Пока Данс изучал следы, Нора посматривала по сторонам – огни города всегда привлекали любопытных заглотов – и нервно постукивала пальцами по спусковому крючку лазерного карабина.
– При нападении ему задели аорту, поэтому столько крови, – пояснил Данс, поднимаясь на ноги. Даже в силовой броне он сохранял устойчивость и подвижность, в отличие от Норы не заваливаясь на бок. – Если пойдём по следу, то найдём и тело.
От уверенности в его голосе веяло холодом, и Нора ещё больше расстроилась. Поверят ли в Акадии, что Деррик стал жертвой обстоятельств, а не злого умысла? Смогут ли доверять ей или посмотрят как на лгунью, что подобрала самый размытый и удобный вариант?
За пеленой страха она потеряла счёт времени и забыла о той опасности из тумана, что угрожала каждую секунду. Если бы не маячившая спина идущего впереди Данса, она бы точно потерялась, ушла, не отдавая себе отчёта в действиях – и кто же стал бы её искать, кроме него же? Губы тронула противоестественная улыбка, хотя впору было поругать себя за беспечность.
– Впереди дом, – произнёс Данс, своим низким, командным голосом выталкивая Нору из мира предположительного будущего. Она машинально кивнула. – Я пойду первым; ты прикрываешь, солдат.
Ещё на подходе она чётко уловила запах свежеприготовленной еды, затем расслышала короткий, но громкий смех. Нора тут же расслабилась и опустила оружие.
– Деррик! Ему помогли! – выдохнула она и устремилась вперёд, на выручку тому, кого даже ни разу не видела. Данс рванул следом, но не успел ухватиться – без силовой брони Нора была чересчур юркой даже для него.

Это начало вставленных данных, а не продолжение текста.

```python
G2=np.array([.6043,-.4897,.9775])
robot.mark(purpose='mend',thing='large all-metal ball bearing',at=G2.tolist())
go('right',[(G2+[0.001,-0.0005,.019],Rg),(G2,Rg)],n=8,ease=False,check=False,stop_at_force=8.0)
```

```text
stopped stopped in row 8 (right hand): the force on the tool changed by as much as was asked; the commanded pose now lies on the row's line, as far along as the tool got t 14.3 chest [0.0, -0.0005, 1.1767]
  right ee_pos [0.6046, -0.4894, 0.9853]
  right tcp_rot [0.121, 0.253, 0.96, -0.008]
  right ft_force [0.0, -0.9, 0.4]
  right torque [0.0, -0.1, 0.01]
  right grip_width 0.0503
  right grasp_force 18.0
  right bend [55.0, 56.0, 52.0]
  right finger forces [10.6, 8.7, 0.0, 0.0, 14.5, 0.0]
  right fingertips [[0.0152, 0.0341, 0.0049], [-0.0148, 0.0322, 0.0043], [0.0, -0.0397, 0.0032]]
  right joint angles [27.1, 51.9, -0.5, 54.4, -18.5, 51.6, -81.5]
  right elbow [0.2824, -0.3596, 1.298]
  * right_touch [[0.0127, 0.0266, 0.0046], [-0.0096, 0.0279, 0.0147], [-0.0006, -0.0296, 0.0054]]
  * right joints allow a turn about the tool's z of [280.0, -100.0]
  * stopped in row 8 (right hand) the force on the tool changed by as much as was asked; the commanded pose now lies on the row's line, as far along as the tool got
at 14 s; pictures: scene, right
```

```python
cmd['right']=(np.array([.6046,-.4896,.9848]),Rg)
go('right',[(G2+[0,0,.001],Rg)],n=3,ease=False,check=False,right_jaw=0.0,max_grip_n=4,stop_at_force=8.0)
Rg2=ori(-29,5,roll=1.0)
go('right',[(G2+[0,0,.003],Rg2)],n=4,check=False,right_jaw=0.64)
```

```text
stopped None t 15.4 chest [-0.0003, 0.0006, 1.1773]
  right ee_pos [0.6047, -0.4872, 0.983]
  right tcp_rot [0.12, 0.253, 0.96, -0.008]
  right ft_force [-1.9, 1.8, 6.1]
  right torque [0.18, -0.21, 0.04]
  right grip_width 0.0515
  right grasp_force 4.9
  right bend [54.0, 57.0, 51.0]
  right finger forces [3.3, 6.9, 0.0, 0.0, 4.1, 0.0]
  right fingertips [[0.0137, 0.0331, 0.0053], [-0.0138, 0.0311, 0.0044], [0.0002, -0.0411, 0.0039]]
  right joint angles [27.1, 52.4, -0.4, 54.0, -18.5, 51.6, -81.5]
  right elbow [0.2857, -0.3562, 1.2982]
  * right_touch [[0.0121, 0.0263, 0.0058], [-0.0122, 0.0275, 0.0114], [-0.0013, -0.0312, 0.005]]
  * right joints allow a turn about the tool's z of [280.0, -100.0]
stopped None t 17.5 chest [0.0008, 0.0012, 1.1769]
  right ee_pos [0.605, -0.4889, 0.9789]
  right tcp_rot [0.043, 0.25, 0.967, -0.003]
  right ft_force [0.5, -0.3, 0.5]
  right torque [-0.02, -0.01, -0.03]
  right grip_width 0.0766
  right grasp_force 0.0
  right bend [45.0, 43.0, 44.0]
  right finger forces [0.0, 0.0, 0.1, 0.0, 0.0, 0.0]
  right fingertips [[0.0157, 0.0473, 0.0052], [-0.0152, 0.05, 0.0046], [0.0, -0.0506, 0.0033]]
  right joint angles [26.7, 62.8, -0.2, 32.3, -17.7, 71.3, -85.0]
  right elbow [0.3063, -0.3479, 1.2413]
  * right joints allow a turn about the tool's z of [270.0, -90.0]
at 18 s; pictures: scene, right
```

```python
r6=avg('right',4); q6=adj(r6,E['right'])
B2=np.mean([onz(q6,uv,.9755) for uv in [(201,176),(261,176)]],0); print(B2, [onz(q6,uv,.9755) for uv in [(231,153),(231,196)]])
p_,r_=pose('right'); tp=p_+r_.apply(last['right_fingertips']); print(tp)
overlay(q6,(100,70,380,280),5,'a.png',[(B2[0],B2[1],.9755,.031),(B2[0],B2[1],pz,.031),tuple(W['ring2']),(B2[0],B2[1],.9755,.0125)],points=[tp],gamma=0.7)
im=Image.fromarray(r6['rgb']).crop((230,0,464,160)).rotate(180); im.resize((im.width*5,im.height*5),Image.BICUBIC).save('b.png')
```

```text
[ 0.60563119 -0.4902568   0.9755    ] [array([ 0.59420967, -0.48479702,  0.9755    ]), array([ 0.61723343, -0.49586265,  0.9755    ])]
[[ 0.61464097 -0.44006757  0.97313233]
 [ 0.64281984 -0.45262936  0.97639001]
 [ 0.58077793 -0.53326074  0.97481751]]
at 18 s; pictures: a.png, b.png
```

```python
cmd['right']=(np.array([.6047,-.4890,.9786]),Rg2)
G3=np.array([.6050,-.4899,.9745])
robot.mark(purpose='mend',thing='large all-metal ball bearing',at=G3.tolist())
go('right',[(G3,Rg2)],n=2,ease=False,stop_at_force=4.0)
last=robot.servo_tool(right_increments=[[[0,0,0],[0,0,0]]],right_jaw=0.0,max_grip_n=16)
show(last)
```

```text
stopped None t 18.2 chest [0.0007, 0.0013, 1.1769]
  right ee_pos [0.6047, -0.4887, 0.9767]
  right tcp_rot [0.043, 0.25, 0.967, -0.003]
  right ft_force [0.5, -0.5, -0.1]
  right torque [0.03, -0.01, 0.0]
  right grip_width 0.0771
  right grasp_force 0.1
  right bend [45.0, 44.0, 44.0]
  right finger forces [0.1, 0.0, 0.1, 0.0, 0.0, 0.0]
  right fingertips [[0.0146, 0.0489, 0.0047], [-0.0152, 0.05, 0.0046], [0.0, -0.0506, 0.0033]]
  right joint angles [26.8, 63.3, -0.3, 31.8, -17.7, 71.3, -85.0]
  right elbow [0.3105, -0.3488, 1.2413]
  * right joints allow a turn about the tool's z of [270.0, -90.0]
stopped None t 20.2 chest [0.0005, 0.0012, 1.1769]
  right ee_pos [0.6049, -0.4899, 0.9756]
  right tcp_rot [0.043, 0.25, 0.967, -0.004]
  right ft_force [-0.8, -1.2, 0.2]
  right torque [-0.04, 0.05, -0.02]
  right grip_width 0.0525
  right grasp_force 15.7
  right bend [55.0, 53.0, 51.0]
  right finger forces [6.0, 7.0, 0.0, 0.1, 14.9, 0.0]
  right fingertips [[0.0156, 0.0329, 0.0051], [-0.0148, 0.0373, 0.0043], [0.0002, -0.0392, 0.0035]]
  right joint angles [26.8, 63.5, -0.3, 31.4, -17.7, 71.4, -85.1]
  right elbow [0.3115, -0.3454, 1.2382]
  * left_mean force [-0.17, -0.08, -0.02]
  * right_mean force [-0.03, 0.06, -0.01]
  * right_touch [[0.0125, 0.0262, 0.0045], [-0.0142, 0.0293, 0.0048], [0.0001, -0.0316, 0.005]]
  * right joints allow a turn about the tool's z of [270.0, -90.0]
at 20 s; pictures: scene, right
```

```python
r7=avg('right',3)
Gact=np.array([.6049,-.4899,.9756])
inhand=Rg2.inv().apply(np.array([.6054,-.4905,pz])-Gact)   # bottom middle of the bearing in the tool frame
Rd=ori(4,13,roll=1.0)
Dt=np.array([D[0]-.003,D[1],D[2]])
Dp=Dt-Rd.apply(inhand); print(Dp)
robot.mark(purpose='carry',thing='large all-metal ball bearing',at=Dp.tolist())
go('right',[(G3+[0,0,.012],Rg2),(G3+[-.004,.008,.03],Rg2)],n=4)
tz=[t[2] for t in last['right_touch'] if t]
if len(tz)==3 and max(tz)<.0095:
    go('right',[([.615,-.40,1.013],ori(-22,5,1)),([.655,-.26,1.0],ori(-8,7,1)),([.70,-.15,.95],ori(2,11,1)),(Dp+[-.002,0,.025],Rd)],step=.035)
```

Двери не оказалось, поэтому она сразу влетела внутрь и застыла посреди скопища застигнутых врасплох трапперов – только они почти всегда носили одинаковые защитные костюмы, будто ограбили некогда магазин «Охота и рыбалка», а сверху лепили броню из подручных материалов. В Сэнкчуари, в том далёком прошлом, в гараже висел такой же брезентовый комплект песочного цвета, в котором её покойный муж Нейт ходил на рыбалку – охота для него была чересчур кровавым хобби. В период дефицита, когда все ресурсы направлялись армии, почти исчезла конкуренция, и магазины уже не могли похвастаться широким выбором.
Все трое скрывали лица под респираторами и выглядели так, будто вот-вот отправятся в путь. К оружию никто не тянулся, будто Нора казалась им неопасной.
– Ищешь… что-то? – каждое слово ближайший к ней траппер отделял жутковатым хихиканьем. Его голова мелко тряслась, будто в судорогах, да и сам по себе он казался больным. Нора инстинктивно сделала шаг назад, боясь спровоцировать вооружённых людей, но те лишь молча за ней наблюдали.
– Да, я ищу Деррика – парня, который направлялся в Акадию, – его лагерь был недалеко отсюда…
Про кровавый след она даже не заикнулась, однако хихикающий траппер быстро понял, о ком шла речь.
– А-а! Мы его… нашли.
– Он был мёртв, – резко сказал другой траппер, нарушив молчание. Он казался вменяемым, обычным парнем с пустошей, которого не примешь со стороны за маньяка-каннибала. – Мать прибрала его душу.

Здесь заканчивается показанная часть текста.